O concelho de Vieira do Minho é um exemplo claro desta realidade. O território é atravessado por três importantes eixos rodoviários, a EN103, a EN205 e a EN304. O seu futuro depende diretamente da qualidade destas ligações. Só assim se poderá garantir o seu desenvolvimento e a sua afirmação regional ou mesmo nacional. No entanto, estas vias há muito que necessitam de maior atenção por parte do Governo central.

A melhoria destas estradas não é apenas uma reivindicação local. É uma necessidade estratégica, que vai de Viana do Castelo a Bragança, da Póvoa de Varzim ao Arco de Baúlhe, e de Monção a Santa Marta de Penaguião. São vias que asseguram a ligação entre diferentes regiões, que servem populações, empresas e visitantes. Investir na sua requalificação é investir na coesão do território e na igualdade de oportunidades.

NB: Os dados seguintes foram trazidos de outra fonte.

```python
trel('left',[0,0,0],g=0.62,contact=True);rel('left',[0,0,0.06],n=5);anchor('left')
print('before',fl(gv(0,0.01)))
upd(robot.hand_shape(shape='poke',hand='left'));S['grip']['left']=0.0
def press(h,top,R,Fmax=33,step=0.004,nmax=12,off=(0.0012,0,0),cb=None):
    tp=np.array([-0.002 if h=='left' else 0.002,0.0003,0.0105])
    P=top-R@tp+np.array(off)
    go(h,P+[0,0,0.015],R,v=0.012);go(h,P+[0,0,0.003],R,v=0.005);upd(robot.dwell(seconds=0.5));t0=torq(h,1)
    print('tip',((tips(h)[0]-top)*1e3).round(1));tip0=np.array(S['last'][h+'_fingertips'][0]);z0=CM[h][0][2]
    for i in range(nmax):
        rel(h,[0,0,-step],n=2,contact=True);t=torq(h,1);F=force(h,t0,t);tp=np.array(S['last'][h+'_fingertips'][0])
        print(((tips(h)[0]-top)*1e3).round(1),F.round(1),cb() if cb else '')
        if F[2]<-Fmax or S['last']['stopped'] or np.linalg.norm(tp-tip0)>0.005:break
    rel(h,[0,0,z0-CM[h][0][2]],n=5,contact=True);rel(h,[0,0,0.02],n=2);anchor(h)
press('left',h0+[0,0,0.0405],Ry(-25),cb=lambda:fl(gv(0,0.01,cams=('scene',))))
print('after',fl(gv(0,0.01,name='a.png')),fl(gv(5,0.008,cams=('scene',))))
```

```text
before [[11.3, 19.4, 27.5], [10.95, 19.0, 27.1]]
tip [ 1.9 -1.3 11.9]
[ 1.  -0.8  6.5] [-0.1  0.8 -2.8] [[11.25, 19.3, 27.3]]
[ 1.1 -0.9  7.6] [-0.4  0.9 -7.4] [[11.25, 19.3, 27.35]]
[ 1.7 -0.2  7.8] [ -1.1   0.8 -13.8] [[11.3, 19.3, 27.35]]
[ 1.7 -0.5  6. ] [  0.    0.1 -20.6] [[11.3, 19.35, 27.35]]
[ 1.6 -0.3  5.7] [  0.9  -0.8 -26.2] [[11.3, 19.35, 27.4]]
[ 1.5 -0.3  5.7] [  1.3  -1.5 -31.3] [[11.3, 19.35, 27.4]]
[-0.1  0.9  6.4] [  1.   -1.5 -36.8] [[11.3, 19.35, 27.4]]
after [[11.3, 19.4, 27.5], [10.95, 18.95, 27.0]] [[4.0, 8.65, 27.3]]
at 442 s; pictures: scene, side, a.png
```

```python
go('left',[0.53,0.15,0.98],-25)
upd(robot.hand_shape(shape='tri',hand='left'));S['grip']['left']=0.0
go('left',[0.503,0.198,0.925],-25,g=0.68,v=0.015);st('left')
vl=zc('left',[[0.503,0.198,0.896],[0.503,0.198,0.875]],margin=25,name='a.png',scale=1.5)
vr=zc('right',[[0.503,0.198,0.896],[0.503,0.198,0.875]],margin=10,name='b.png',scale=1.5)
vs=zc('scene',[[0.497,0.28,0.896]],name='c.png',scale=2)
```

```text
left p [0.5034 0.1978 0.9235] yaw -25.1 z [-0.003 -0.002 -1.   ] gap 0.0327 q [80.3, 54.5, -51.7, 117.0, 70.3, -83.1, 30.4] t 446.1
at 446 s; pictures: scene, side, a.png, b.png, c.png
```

O interior não pode continuar a ser penalizado pelas longas distâncias ou pelas "curtas" infraestruturas. Num país que se quer equilibrado e coeso, é fundamental garantir que todos os territórios dispõem de condições para prosperar.

Defender melhores acessibilidades é, por isso, defender o desenvolvimento económico, a justiça territorial e o futuro das nossas comunidades. É garantir que viver no interior não é uma desvantagem, mas uma escolha com qualidade, dignidade e oportunidades. É uma aposta no cultivo de uma verdadeira meritocracia e num elevador social funcional. É a aposta num Portugal como um todo!